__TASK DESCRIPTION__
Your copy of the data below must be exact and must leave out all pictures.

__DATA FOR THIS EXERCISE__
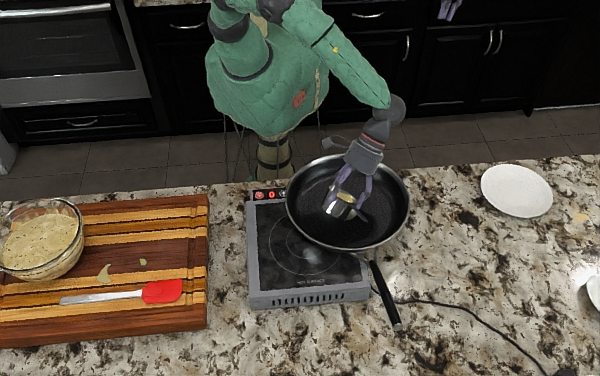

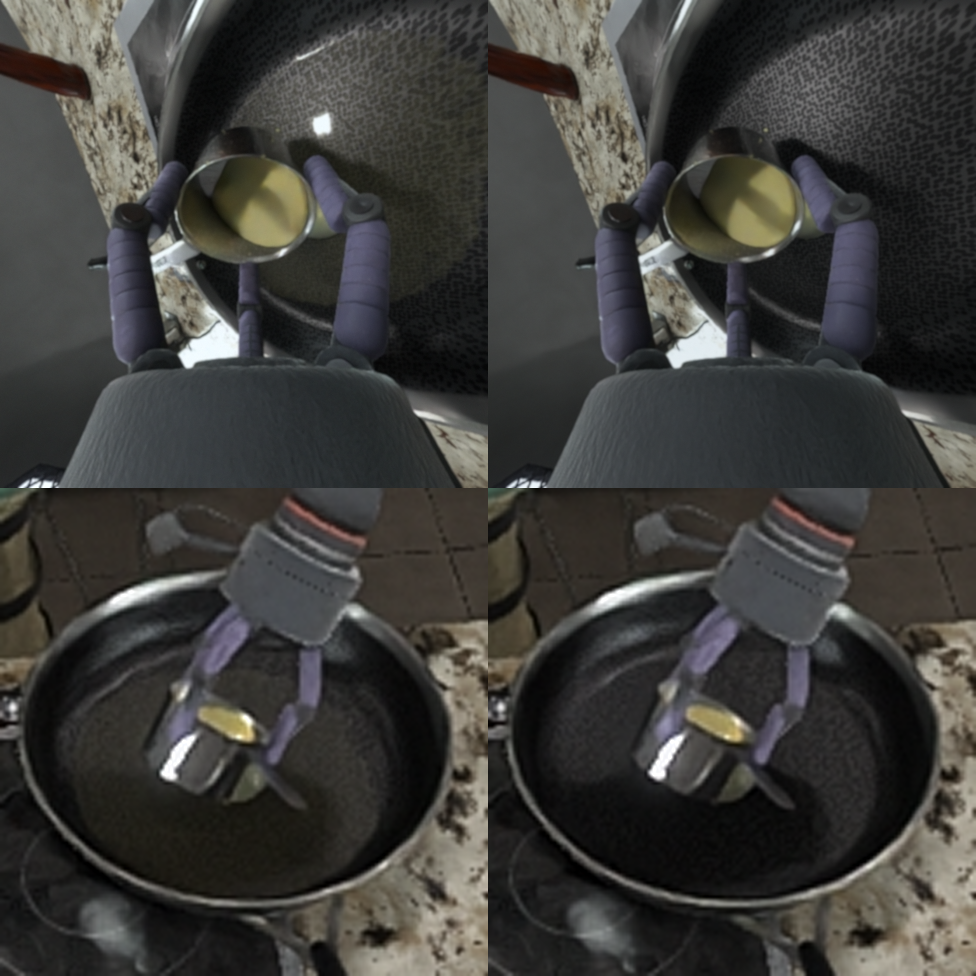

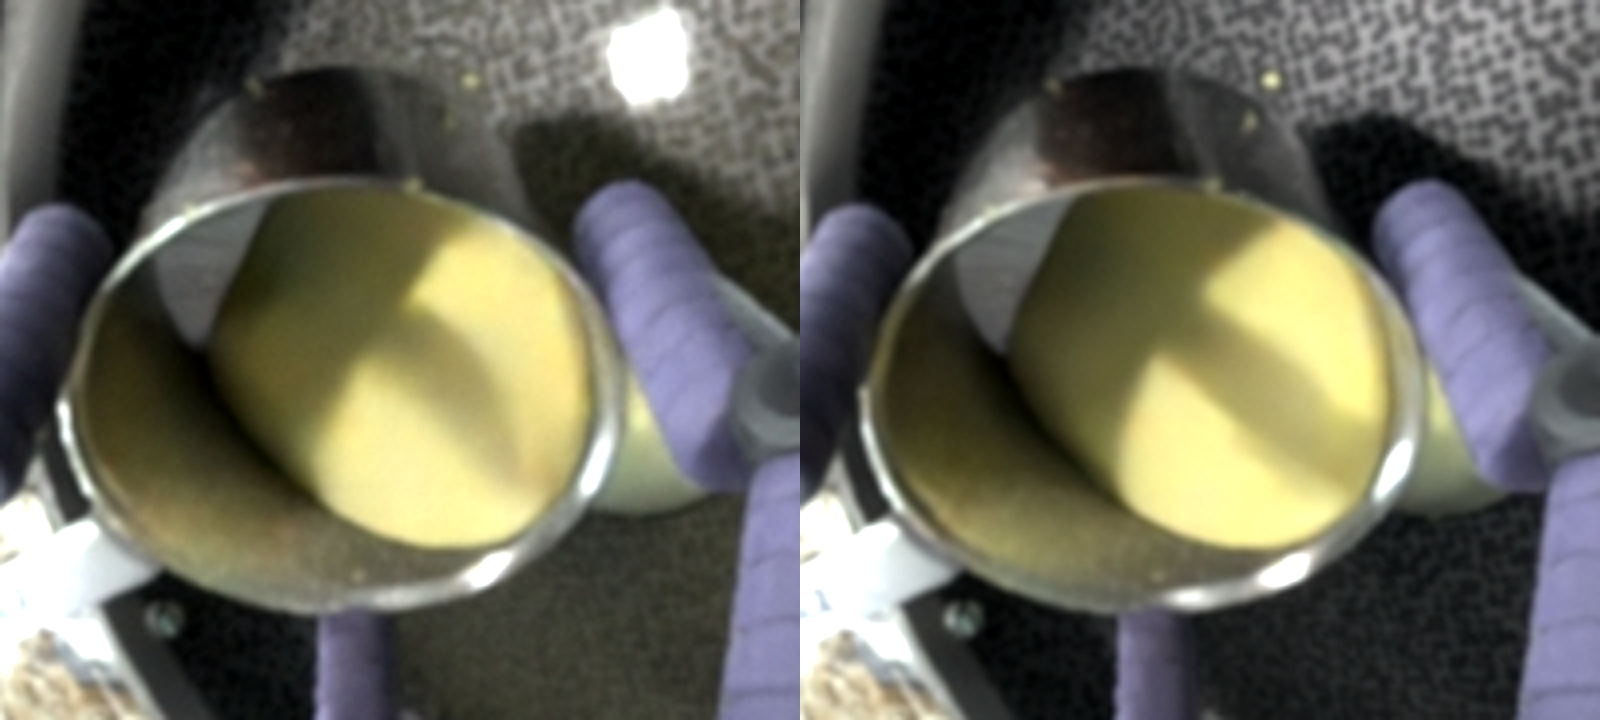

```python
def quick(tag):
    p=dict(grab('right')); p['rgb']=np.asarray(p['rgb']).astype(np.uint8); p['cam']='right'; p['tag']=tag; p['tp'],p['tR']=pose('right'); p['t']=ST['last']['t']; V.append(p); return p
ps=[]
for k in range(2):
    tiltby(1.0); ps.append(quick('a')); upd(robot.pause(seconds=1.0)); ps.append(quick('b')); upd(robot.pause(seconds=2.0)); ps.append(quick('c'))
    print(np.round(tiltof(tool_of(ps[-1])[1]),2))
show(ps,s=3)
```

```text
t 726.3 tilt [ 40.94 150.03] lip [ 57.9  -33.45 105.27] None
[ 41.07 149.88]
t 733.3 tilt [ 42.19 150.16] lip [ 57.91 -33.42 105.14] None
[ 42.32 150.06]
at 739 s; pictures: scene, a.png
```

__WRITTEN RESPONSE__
```python
def quick(tag):
    p=dict(grab('right')); p['rgb']=np.asarray(p['rgb']).astype(np.uint8); p['cam']='right'; p['tag']=tag; p['tp'],p['tR']=pose('right'); p['t']=ST['last']['t']; V.append(p); return p
ps=[]
for k in range(2):
    tiltby(1.0); ps.append(quick('a')); upd(robot.pause(seconds=1.0)); ps.append(quick('b')); upd(robot.pause(seconds=2.0)); ps.append(quick('c'))
    print(np.round(tiltof(tool_of(ps[-1])[1]),2))
show(ps,s=3)
```

```text
t 726.3 tilt [ 40.94 150.03] lip [ 57.9  -33.45 105.27] None
[ 41.07 149.88]
t 733.3 tilt [ 42.19 150.16] lip [ 57.91 -33.42 105.14] None
[ 42.32 150.06]
at 739 s; pictures: scene, a.png
```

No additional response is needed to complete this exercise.